Dream diagnosis has always been integral to the Chinese Medical tradition. I also love helping people work with nightmares and recurring dreams. My Master's thesis, Reinstating the Role of Community Dreaming Using Traditional Protocol and Open-Source Technology, explores dreaming as a way of life and as a measure of communal health. I cataloged dreams by theme against an astronomical ephemeris to detect patterns and develop a dictionary of portent.
As a teenager, I experienced acupuncture and herbal medicine for the first time. Dr. Kawalski, a seven-foot-tall Slavic OMD, helped my allergies, asthma, eating disorder, and severe depression more than anything ever had, so I began to consider East Asian medicine as a career path. I always pestered the local acupuncturists with questions. They told me to go to acupuncture school. I declined after they told me it would take three years. Eventually, it took me six.
After graduating from the University of North Florida with an English degree, I left Florida in 2004 to attend the Indigenous Mind Master’s Program at Naropa University in Oakland, California. I began to study with elders while exploring my own ancestral traditions (and I learned a lot about ceremony the hard way). My teachers—storytellers and medicine people from all over the globe—showed me that everything is natural, and nothing is supernatural. Continuity with my native lands and traditions helped me develop a sense of belonging, which I learned to carry with me.
My journeys to Ireland changed my life by showing me the deep, awakened comfort of a cultural homeland. The enchanting power of the megalithic monuments inspired the logo for Ancestral Acupuncture. I have dreamed of indigenous Gaels blessing recumbent co-conspirators with holy water on the branches of mistletoe in the mounds. I marvel at my Nuragic ancestors’ mastery of the interplay between land and sky, archived in sophisticated stone structures. These portals' precise embodiment of natural cycles motivated me to pursue the similar, unbroken traditions of Chinese calendar science and geomancy.
In 2004, I began studying Mantic Arts and Path Dreaming with Liu Ming, founder of Da Yuan Circle and Five Branches University. The following year, I undertook an immersive study with Anglo-Buddhist elder Joanna Macy, whose work combines Tibetan Buddhism, living systems, and deep care for the natural world. Shortly after, I enrolled in Acupuncture and Integrative College, Berkeley to engage the medical aspects of Chinese cosmology.
I began to apply my study of the Chinese almanac clinically by inviting people to notice and participate in alignment with cyclical time through common-sense ancestral practices. I have loved practicing orthopedic medicine with Olympic and collegiate athletes at the University of California, Berkeley, as well as internal medicine at the Acupuncture and Integrative Medicine College, Berkeley. I also interned with Dr. Robert Levine and Dr. Kalsang Wangyal, whose expertise showed me the reaches of East Asian medicine.

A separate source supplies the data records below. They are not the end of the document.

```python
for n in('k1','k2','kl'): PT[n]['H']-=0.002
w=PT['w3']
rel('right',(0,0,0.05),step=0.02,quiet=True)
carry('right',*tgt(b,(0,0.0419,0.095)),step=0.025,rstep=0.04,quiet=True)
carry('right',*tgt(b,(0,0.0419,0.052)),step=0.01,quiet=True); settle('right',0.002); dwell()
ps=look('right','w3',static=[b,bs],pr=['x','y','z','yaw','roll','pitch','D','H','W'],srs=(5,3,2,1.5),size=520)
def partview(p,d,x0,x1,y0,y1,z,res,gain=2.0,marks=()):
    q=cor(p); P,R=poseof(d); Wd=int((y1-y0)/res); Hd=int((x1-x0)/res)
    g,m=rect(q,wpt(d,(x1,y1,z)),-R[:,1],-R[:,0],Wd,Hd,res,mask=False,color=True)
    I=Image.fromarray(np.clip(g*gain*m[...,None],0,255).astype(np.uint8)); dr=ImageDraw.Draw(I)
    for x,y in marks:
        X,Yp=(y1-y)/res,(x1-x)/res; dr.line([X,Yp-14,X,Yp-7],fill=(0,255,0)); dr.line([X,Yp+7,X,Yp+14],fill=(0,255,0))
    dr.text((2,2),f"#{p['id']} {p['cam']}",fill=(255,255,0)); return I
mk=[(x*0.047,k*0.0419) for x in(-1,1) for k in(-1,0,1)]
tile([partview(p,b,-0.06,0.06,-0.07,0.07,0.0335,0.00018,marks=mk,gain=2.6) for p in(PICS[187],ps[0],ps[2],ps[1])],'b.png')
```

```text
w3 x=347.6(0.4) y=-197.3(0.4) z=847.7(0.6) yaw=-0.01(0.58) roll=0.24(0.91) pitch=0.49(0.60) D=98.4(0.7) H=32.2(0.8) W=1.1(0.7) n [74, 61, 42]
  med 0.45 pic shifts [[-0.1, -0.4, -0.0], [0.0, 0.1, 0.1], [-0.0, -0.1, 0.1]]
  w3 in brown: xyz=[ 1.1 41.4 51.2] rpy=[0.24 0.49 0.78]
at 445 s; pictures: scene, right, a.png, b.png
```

As part of my broader practice, I’ve edited projects for Joanna Macy and Liu Ming’s Da Yuan Circle (The Butterfly Book), and have served as a reader and informal editor for several best-selling authors.
My life blends literary, medical, visual, and performance arts. Currently, my focus is geomancy, or working with the Earth in the style of my stone-age ancestors. My practice is highly intuitive with a strong foundation in Chinese and Gaelic cosmologies. I believe in building robust contexts in which human and ecological bodies balance themselves. Integrity with environment, community, and cyclical time invites mutual flourishing. Personal and ecological health emerge from a web of loving relationships. I stand with people they find their place.